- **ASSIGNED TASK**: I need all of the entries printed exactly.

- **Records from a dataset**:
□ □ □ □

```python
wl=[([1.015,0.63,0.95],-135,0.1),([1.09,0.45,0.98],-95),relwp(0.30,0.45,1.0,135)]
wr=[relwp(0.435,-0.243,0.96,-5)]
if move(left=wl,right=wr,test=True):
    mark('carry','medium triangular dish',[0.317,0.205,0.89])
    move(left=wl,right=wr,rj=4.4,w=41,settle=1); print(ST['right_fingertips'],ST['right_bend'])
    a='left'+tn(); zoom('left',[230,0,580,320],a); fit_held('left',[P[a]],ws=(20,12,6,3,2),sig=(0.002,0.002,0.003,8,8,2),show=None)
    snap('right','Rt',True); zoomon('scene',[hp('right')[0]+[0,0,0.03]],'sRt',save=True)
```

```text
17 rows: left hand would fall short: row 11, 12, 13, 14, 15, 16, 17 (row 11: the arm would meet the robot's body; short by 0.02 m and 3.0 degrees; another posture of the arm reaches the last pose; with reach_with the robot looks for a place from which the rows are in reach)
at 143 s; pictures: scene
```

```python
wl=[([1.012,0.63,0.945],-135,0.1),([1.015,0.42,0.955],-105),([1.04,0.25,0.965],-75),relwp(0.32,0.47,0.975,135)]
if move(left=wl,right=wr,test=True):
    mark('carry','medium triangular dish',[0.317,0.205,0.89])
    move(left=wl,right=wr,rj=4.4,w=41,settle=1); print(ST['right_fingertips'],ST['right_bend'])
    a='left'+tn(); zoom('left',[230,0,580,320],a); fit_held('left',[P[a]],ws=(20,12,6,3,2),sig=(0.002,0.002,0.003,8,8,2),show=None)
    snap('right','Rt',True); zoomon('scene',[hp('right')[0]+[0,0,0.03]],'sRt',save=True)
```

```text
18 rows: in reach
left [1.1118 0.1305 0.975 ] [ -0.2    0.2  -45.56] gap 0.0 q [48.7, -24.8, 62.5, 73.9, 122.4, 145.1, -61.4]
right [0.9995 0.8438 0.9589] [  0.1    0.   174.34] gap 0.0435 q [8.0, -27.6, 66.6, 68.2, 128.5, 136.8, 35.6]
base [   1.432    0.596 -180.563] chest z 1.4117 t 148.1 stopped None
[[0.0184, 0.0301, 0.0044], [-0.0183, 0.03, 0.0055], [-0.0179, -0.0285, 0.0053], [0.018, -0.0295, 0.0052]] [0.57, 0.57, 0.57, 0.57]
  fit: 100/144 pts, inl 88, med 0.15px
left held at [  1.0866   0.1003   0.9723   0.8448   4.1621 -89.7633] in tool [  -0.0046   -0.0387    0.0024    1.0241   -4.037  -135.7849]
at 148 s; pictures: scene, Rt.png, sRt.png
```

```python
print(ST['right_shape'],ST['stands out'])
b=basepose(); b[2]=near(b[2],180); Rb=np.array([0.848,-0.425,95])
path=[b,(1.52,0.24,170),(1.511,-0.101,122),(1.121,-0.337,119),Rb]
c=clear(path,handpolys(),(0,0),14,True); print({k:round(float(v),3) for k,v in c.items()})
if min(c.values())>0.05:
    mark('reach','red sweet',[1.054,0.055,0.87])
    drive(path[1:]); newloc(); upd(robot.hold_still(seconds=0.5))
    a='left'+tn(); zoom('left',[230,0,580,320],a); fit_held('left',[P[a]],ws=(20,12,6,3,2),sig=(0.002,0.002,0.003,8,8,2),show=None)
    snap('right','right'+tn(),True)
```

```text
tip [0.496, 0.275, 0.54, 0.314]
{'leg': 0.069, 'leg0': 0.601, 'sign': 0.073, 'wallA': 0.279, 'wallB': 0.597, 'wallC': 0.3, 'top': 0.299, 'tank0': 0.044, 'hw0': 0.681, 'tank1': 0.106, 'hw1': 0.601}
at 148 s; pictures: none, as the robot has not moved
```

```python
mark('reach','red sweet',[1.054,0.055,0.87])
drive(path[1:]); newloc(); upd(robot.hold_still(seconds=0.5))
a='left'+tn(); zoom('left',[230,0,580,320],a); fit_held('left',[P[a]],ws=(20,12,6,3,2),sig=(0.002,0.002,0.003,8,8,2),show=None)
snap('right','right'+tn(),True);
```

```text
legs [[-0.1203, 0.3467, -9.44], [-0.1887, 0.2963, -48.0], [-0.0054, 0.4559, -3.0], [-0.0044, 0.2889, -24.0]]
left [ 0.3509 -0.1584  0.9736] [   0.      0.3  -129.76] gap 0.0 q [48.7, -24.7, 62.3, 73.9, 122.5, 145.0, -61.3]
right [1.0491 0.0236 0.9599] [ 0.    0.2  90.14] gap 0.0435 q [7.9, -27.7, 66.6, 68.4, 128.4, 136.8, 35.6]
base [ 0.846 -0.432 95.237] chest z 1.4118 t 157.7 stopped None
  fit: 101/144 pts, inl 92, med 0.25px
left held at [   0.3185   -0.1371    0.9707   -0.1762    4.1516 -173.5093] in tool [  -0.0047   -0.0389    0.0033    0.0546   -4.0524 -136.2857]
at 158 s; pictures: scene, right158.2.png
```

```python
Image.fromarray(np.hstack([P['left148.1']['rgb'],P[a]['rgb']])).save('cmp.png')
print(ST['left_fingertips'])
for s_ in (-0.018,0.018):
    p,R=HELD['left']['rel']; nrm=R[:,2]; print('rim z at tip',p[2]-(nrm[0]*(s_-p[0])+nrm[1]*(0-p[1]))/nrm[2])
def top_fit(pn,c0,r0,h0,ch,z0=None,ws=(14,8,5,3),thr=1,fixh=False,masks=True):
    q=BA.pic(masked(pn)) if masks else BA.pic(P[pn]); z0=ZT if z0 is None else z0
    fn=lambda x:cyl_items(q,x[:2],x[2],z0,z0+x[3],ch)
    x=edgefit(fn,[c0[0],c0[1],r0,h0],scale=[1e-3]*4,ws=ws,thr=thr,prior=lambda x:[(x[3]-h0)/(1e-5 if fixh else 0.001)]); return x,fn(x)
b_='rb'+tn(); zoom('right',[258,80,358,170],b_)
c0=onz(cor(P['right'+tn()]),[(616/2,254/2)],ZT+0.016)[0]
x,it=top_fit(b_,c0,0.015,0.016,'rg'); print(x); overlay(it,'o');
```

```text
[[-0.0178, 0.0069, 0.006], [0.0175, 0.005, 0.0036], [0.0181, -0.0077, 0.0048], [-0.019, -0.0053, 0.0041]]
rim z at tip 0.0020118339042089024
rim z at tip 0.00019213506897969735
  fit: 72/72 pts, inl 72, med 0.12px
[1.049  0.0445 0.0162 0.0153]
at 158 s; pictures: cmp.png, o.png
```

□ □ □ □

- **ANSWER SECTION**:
```python
wl=[([1.015,0.63,0.95],-135,0.1),([1.09,0.45,0.98],-95),relwp(0.30,0.45,1.0,135)]
wr=[relwp(0.435,-0.243,0.96,-5)]
if move(left=wl,right=wr,test=True):
    mark('carry','medium triangular dish',[0.317,0.205,0.89])
    move(left=wl,right=wr,rj=4.4,w=41,settle=1); print(ST['right_fingertips'],ST['right_bend'])
    a='left'+tn(); zoom('left',[230,0,580,320],a); fit_held('left',[P[a]],ws=(20,12,6,3,2),sig=(0.002,0.002,0.003,8,8,2),show=None)
    snap('right','Rt',True); zoomon('scene',[hp('right')[0]+[0,0,0.03]],'sRt',save=True)
```

```text
17 rows: left hand would fall short: row 11, 12, 13, 14, 15, 16, 17 (row 11: the arm would meet the robot's body; short by 0.02 m and 3.0 degrees; another posture of the arm reaches the last pose; with reach_with the robot looks for a place from which the rows are in reach)
at 143 s; pictures: scene
```

```python
wl=[([1.012,0.63,0.945],-135,0.1),([1.015,0.42,0.955],-105),([1.04,0.25,0.965],-75),relwp(0.32,0.47,0.975,135)]
if move(left=wl,right=wr,test=True):
    mark('carry','medium triangular dish',[0.317,0.205,0.89])
    move(left=wl,right=wr,rj=4.4,w=41,settle=1); print(ST['right_fingertips'],ST['right_bend'])
    a='left'+tn(); zoom('left',[230,0,580,320],a); fit_held('left',[P[a]],ws=(20,12,6,3,2),sig=(0.002,0.002,0.003,8,8,2),show=None)
    snap('right','Rt',True); zoomon('scene',[hp('right')[0]+[0,0,0.03]],'sRt',save=True)
```

```text
18 rows: in reach
left [1.1118 0.1305 0.975 ] [ -0.2    0.2  -45.56] gap 0.0 q [48.7, -24.8, 62.5, 73.9, 122.4, 145.1, -61.4]
right [0.9995 0.8438 0.9589] [  0.1    0.   174.34] gap 0.0435 q [8.0, -27.6, 66.6, 68.2, 128.5, 136.8, 35.6]
base [   1.432    0.596 -180.563] chest z 1.4117 t 148.1 stopped None
[[0.0184, 0.0301, 0.0044], [-0.0183, 0.03, 0.0055], [-0.0179, -0.0285, 0.0053], [0.018, -0.0295, 0.0052]] [0.57, 0.57, 0.57, 0.57]
  fit: 100/144 pts, inl 88, med 0.15px
left held at [  1.0866   0.1003   0.9723   0.8448   4.1621 -89.7633] in tool [  -0.0046   -0.0387    0.0024    1.0241   -4.037  -135.7849]
at 148 s; pictures: scene, Rt.png, sRt.png
```

```python
print(ST['right_shape'],ST['stands out'])
b=basepose(); b[2]=near(b[2],180); Rb=np.array([0.848,-0.425,95])
path=[b,(1.52,0.24,170),(1.511,-0.101,122),(1.121,-0.337,119),Rb]
c=clear(path,handpolys(),(0,0),14,True); print({k:round(float(v),3) for k,v in c.items()})
if min(c.values())>0.05:
    mark('reach','red sweet',[1.054,0.055,0.87])
    drive(path[1:]); newloc(); upd(robot.hold_still(seconds=0.5))
    a='left'+tn(); zoom('left',[230,0,580,320],a); fit_held('left',[P[a]],ws=(20,12,6,3,2),sig=(0.002,0.002,0.003,8,8,2),show=None)
    snap('right','right'+tn(),True)
```

```text
tip [0.496, 0.275, 0.54, 0.314]
{'leg': 0.069, 'leg0': 0.601, 'sign': 0.073, 'wallA': 0.279, 'wallB': 0.597, 'wallC': 0.3, 'top': 0.299, 'tank0': 0.044, 'hw0': 0.681, 'tank1': 0.106, 'hw1': 0.601}
at 148 s; pictures: none, as the robot has not moved
```

```python
mark('reach','red sweet',[1.054,0.055,0.87])
drive(path[1:]); newloc(); upd(robot.hold_still(seconds=0.5))
a='left'+tn(); zoom('left',[230,0,580,320],a); fit_held('left',[P[a]],ws=(20,12,6,3,2),sig=(0.002,0.002,0.003,8,8,2),show=None)
snap('right','right'+tn(),True);
```

```text
legs [[-0.1203, 0.3467, -9.44], [-0.1887, 0.2963, -48.0], [-0.0054, 0.4559, -3.0], [-0.0044, 0.2889, -24.0]]
left [ 0.3509 -0.1584  0.9736] [   0.      0.3  -129.76] gap 0.0 q [48.7, -24.7, 62.3, 73.9, 122.5, 145.0, -61.3]
right [1.0491 0.0236 0.9599] [ 0.    0.2  90.14] gap 0.0435 q [7.9, -27.7, 66.6, 68.4, 128.4, 136.8, 35.6]
base [ 0.846 -0.432 95.237] chest z 1.4118 t 157.7 stopped None
  fit: 101/144 pts, inl 92, med 0.25px
left held at [   0.3185   -0.1371    0.9707   -0.1762    4.1516 -173.5093] in tool [  -0.0047   -0.0389    0.0033    0.0546   -4.0524 -136.2857]
at 158 s; pictures: scene, right158.2.png
```

```python
Image.fromarray(np.hstack([P['left148.1']['rgb'],P[a]['rgb']])).save('cmp.png')
print(ST['left_fingertips'])
for s_ in (-0.018,0.018):
    p,R=HELD['left']['rel']; nrm=R[:,2]; print('rim z at tip',p[2]-(nrm[0]*(s_-p[0])+nrm[1]*(0-p[1]))/nrm[2])
def top_fit(pn,c0,r0,h0,ch,z0=None,ws=(14,8,5,3),thr=1,fixh=False,masks=True):
    q=BA.pic(masked(pn)) if masks else BA.pic(P[pn]); z0=ZT if z0 is None else z0
    fn=lambda x:cyl_items(q,x[:2],x[2],z0,z0+x[3],ch)
    x=edgefit(fn,[c0[0],c0[1],r0,h0],scale=[1e-3]*4,ws=ws,thr=thr,prior=lambda x:[(x[3]-h0)/(1e-5 if fixh else 0.001)]); return x,fn(x)
b_='rb'+tn(); zoom('right',[258,80,358,170],b_)
c0=onz(cor(P['right'+tn()]),[(616/2,254/2)],ZT+0.016)[0]
x,it=top_fit(b_,c0,0.015,0.016,'rg'); print(x); overlay(it,'o');
```

```text
[[-0.0178, 0.0069, 0.006], [0.0175, 0.005, 0.0036], [0.0181, -0.0077, 0.0048], [-0.019, -0.0053, 0.0041]]
rim z at tip 0.0020118339042089024
rim z at tip 0.00019213506897969735
  fit: 72/72 pts, inl 72, med 0.12px
[1.049  0.0445 0.0162 0.0153]
at 158 s; pictures: cmp.png, o.png
```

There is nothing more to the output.